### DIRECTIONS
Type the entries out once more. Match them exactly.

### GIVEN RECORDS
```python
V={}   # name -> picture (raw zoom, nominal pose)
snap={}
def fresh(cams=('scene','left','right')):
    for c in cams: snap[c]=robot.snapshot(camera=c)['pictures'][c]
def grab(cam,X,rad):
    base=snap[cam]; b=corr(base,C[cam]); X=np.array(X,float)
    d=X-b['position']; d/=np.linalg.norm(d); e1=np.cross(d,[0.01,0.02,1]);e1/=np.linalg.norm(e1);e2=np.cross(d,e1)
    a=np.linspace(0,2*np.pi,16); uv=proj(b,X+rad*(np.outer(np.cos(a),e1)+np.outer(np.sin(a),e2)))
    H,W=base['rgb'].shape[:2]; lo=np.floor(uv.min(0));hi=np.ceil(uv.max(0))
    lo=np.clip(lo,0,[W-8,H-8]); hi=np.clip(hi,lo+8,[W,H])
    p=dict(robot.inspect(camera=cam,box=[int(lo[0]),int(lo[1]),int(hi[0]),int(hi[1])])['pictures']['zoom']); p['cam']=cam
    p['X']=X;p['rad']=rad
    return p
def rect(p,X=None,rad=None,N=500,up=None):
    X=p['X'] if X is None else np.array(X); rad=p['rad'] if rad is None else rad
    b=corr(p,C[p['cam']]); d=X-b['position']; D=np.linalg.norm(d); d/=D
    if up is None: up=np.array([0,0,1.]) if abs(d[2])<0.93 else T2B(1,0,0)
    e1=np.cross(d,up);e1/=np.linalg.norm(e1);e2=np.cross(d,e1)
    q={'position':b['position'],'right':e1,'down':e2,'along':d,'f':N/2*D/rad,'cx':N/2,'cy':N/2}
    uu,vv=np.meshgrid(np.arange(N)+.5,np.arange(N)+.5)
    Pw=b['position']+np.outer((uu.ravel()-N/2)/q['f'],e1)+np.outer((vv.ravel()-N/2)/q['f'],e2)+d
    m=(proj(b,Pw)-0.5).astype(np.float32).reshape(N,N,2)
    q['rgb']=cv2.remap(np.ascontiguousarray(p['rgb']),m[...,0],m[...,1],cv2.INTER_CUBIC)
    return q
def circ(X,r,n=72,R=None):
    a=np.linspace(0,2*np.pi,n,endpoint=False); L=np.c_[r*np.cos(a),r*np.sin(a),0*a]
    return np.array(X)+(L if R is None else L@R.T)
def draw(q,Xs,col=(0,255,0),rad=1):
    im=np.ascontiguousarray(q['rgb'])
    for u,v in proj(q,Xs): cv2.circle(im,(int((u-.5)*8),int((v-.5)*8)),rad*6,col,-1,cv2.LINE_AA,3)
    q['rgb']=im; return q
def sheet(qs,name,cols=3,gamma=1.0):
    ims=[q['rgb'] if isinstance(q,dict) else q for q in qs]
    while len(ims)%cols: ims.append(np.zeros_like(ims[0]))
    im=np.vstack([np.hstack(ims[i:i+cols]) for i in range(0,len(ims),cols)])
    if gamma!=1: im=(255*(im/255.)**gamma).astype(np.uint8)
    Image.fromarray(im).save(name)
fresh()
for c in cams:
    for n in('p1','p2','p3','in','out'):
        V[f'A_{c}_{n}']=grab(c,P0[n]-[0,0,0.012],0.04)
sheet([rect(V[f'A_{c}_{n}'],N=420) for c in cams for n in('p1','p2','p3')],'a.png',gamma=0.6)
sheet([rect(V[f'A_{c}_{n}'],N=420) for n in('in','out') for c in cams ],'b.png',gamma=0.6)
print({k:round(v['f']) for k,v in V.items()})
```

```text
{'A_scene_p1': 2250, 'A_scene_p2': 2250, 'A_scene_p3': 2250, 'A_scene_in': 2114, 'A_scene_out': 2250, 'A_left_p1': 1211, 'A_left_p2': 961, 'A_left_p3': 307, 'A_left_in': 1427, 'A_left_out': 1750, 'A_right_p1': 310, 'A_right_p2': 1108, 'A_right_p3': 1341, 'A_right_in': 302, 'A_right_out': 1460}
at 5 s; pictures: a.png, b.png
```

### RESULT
```python
V={}   # name -> picture (raw zoom, nominal pose)
snap={}
def fresh(cams=('scene','left','right')):
    for c in cams: snap[c]=robot.snapshot(camera=c)['pictures'][c]
def grab(cam,X,rad):
    base=snap[cam]; b=corr(base,C[cam]); X=np.array(X,float)
    d=X-b['position']; d/=np.linalg.norm(d); e1=np.cross(d,[0.01,0.02,1]);e1/=np.linalg.norm(e1);e2=np.cross(d,e1)
    a=np.linspace(0,2*np.pi,16); uv=proj(b,X+rad*(np.outer(np.cos(a),e1)+np.outer(np.sin(a),e2)))
    H,W=base['rgb'].shape[:2]; lo=np.floor(uv.min(0));hi=np.ceil(uv.max(0))
    lo=np.clip(lo,0,[W-8,H-8]); hi=np.clip(hi,lo+8,[W,H])
    p=dict(robot.inspect(camera=cam,box=[int(lo[0]),int(lo[1]),int(hi[0]),int(hi[1])])['pictures']['zoom']); p['cam']=cam
    p['X']=X;p['rad']=rad
    return p
def rect(p,X=None,rad=None,N=500,up=None):
    X=p['X'] if X is None else np.array(X); rad=p['rad'] if rad is None else rad
    b=corr(p,C[p['cam']]); d=X-b['position']; D=np.linalg.norm(d); d/=D
    if up is None: up=np.array([0,0,1.]) if abs(d[2])<0.93 else T2B(1,0,0)
    e1=np.cross(d,up);e1/=np.linalg.norm(e1);e2=np.cross(d,e1)
    q={'position':b['position'],'right':e1,'down':e2,'along':d,'f':N/2*D/rad,'cx':N/2,'cy':N/2}
    uu,vv=np.meshgrid(np.arange(N)+.5,np.arange(N)+.5)
    Pw=b['position']+np.outer((uu.ravel()-N/2)/q['f'],e1)+np.outer((vv.ravel()-N/2)/q['f'],e2)+d
    m=(proj(b,Pw)-0.5).astype(np.float32).reshape(N,N,2)
    q['rgb']=cv2.remap(np.ascontiguousarray(p['rgb']),m[...,0],m[...,1],cv2.INTER_CUBIC)
    return q
def circ(X,r,n=72,R=None):
    a=np.linspace(0,2*np.pi,n,endpoint=False); L=np.c_[r*np.cos(a),r*np.sin(a),0*a]
    return np.array(X)+(L if R is None else L@R.T)
def draw(q,Xs,col=(0,255,0),rad=1):
    im=np.ascontiguousarray(q['rgb'])
    for u,v in proj(q,Xs): cv2.circle(im,(int((u-.5)*8),int((v-.5)*8)),rad*6,col,-1,cv2.LINE_AA,3)
    q['rgb']=im; return q
def sheet(qs,name,cols=3,gamma=1.0):
    ims=[q['rgb'] if isinstance(q,dict) else q for q in qs]
    while len(ims)%cols: ims.append(np.zeros_like(ims[0]))
    im=np.vstack([np.hstack(ims[i:i+cols]) for i in range(0,len(ims),cols)])
    if gamma!=1: im=(255*(im/255.)**gamma).astype(np.uint8)
    Image.fromarray(im).save(name)
fresh()
for c in cams:
    for n in('p1','p2','p3','in','out'):
        V[f'A_{c}_{n}']=grab(c,P0[n]-[0,0,0.012],0.04)
sheet([rect(V[f'A_{c}_{n}'],N=420) for c in cams for n in('p1','p2','p3')],'a.png',gamma=0.6)
sheet([rect(V[f'A_{c}_{n}'],N=420) for n in('in','out') for c in cams ],'b.png',gamma=0.6)
print({k:round(v['f']) for k,v in V.items()})
```

```text
{'A_scene_p1': 2250, 'A_scene_p2': 2250, 'A_scene_p3': 2250, 'A_scene_in': 2114, 'A_scene_out': 2250, 'A_left_p1': 1211, 'A_left_p2': 961, 'A_left_p3': 307, 'A_left_in': 1427, 'A_left_out': 1750, 'A_right_p1': 310, 'A_right_p2': 1108, 'A_right_p3': 1341, 'A_right_in': 302, 'A_right_out': 1460}
at 5 s; pictures: a.png, b.png
```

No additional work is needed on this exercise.